【感想】人間が人間らしく振る舞えるのは、群れていない時だけ【伊坂幸太郎 火星に住むつもりかい?】
ミカミでございます。
読書欲求が最近出てきて、しこたま読みものを漁っています。
今回は伊坂幸太郎先生の「火星に住むつもりかい?」を読みました。
「平和警察」が日本を監視し、逆らおうとする者は問答無用で時代錯誤のギロチン処刑。ここまででもかなりどん引きワールドですが、さらに怖いのが作中の群衆の心理状況です。
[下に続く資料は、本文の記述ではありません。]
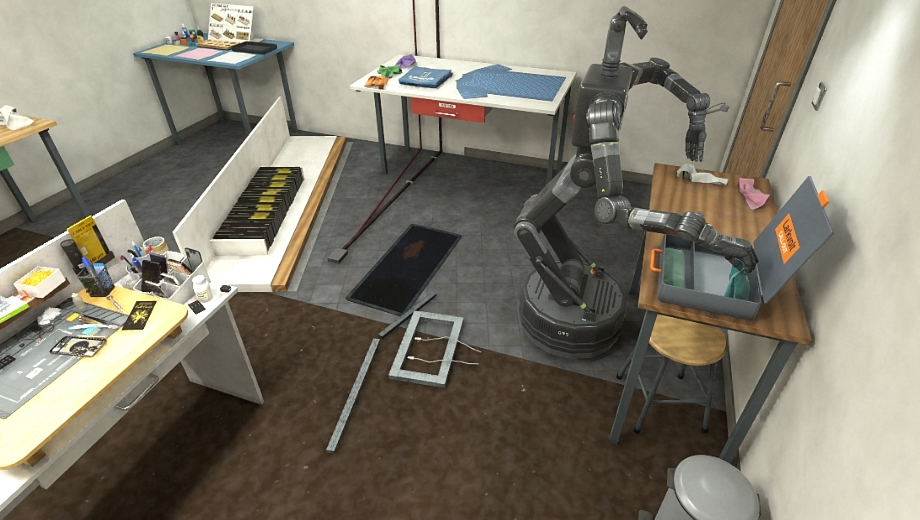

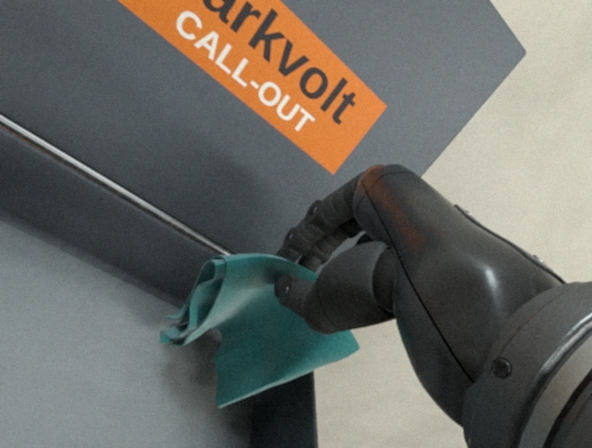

ギロチン処刑を見世物的に楽しむが如く、「やってしまえ、やってしまえ」と周りはまくし立てます。
僕らの一般的な価値観からすれば・・・・・・・・・
やべえ・・・・・・みんなサイコパスかよ・・・・・・
ってなりますが、実はこの時点で僕らが伊坂氏によって「平和警察=悪」というバイアスをかけられているのだと気付いてしまいました。
作中の平和警察には、彼らなりの正義があります。
彼らなりの信念のもと行動しているはず。
しかし、小説の文章を通すことで僕たちは「平和警察って悪者!」って思ってしまいます。
じゃあ、相手側の正義を完全に把握して、それも酌まないといけないのか、というのも違う気がします。だってそんなん無理だもん。
どこかで折り合いをつけて、生きていかなければいけないのかなー。
とかなんとか、信条とか理念とか、わかり合えないことがたくさんある世の中で、「正義って何?」っていう超テーマを問いかけている作品なのかと思いながら読みました。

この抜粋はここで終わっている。